Wednesday, April 25, 2007

I Am Retarded For Him

You know that feeling you get when you look at someone and feel completely helpless? almost like you're heart has shed its pericardium and decided to go skinnydipping in your stomach and you can't do a damn thing about it and when you look in his eyes, all you can think is if you hurt me, I will personally wrap your balls around that lightpost and let you dangle for 6 hours how vulnerable you are. And, while you're thinking this, he rips a loud thunderous jackhammer fart and you still think he is pretty cool...that says something.

He almost fought someone at Luby's to score me some red jello.

I am only sharing this because my hormones are about to start doing some vigorous aerobics in about 2 days and I will undoubtedly hate him again for approximately 18 hours and write some stupid post about how horribly I am treated and then I will feel dumb about it and erase it but it won't matter to 16 of you bloglines people because you will be able to see it anyway and feel sorry for him. I do already. Lucky for him, I will be out of town this weekend when I start morphing into Shredder or Skeletor or a female version of Hannibal Lecter so he probably won't have to much.


Blogger The Grunt said...

Now only if all women would go and hide somewhere safe (for us) during that special time.

I know that because I said that, sometime down the road I will be stricken with hemorrhoids.

4:17 PM  
Blogger Neal said...

Funny that you mention Hannibal Lecter.

(This comment will make more sense in two days...or not).

1:55 AM  
Blogger Crystal said...

grunt - it's happening TODAY! i am morphing. wish i could hide from myself. does that mean i am going to her hemorrhoids?

neal - why? are you going to eat my liver with some fava beans and a nice chianti?

6:10 AM  
Blogger Clearlykels said...

Look at you being all cute and stuff. It warms my heart. ha ha ha.

6:17 AM  
Anonymous Poolboy said...

Are you a real Human?

8:31 AM  
Blogger The Grunt said...

Stay focused. You can get through this! Don't hit the British guy at work, either.

10:03 AM  
Blogger Crystal said...

kels - i know. it's so cute it makes me gag sometimes. how sad is that.
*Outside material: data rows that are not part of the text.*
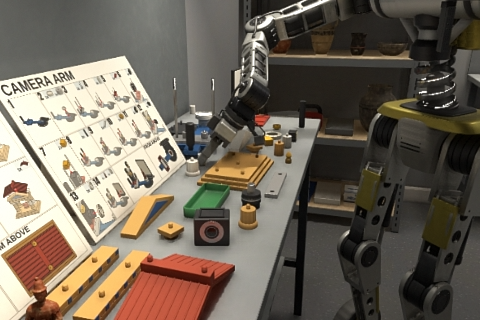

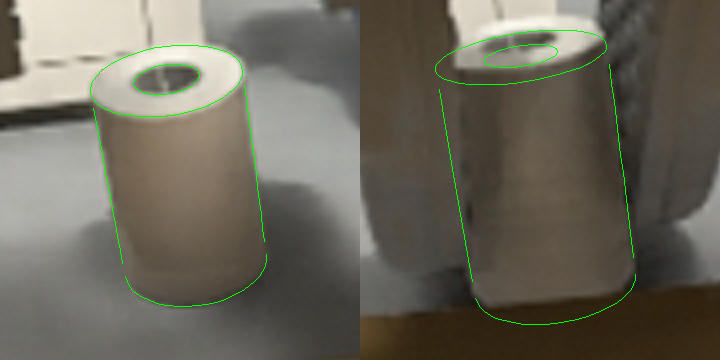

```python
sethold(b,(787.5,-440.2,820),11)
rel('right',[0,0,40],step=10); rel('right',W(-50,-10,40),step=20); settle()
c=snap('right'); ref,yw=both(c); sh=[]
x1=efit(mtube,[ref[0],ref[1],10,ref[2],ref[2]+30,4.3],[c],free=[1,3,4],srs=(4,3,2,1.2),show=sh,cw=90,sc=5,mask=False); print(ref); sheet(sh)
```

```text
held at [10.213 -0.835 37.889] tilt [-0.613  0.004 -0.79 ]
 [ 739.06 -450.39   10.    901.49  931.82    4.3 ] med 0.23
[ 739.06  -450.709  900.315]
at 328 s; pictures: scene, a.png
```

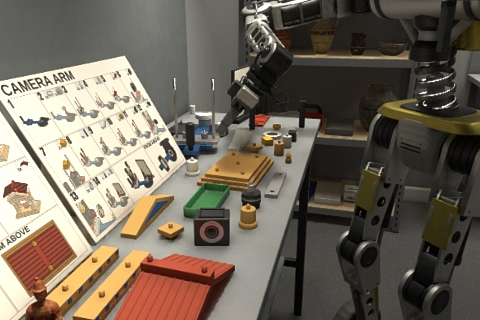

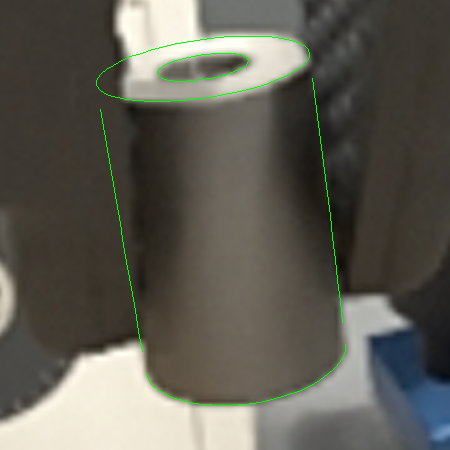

grunt - too late. it's ok though. he is still unconscious so i don't have to worry about him ruining my day by tattling on me.

11:18 AM  
Blogger Crystal said...


why, yes. yes of course.

11:18 AM  
Blogger Johnny Virgil said...

I think I will test the depth of my wife's love with a loud, jackhammer fart.

8:50 PM  
Blogger Johnny Virgil said...

PS - I linked you. Hope you don't mind.

8:55 PM  
Blogger John said...

I think the sweetest part of the post is that you used the word retarded in the title. That makes me want to make out with you a little.

4:31 PM  
Blogger The Grunt said...


9:27 PM  
Blogger Effortlessly Average said...

Yeah baby, nothing gets a guy thinking about jackhammers than a woman who talks to her ass, loves ketchup and is retarded for him. Sweet!

8:02 AM  
Blogger Crystal said...

johnny, of course. i would also suggest holding her head under the covers. although, after that, she might not be retarded for you. she might just be retarded.

john - i wish every guy was as easy as you.

the grunt - [SCREEEAAAMMMMM]

effortlessly average - you forgot about the part where i have a great rack.

10:44 AM  
Blogger bryan torre said...

the key thing here, and i'm being serious now, is whether or not a woman *knows* that she periodically (heh) morphs into Mr. Hyde; the hard thing is if she's convinced that everyone around her suddenly becomes mean, stupid, inconsiderate a$$holes every 28 days like clockwork. that's a little difficult to work with...

8:32 PM  
Blogger bryan torre said...

(ghhhhk -- he said "hard thing"...)

8:33 PM  
Blogger Crystal said...

bryan - i think jenna fisher said it best...

if you knew that every twenty-eight days, someone was going to come up and rack you in the nuts repeatedly, you'd start getting bitchy around day 26 too.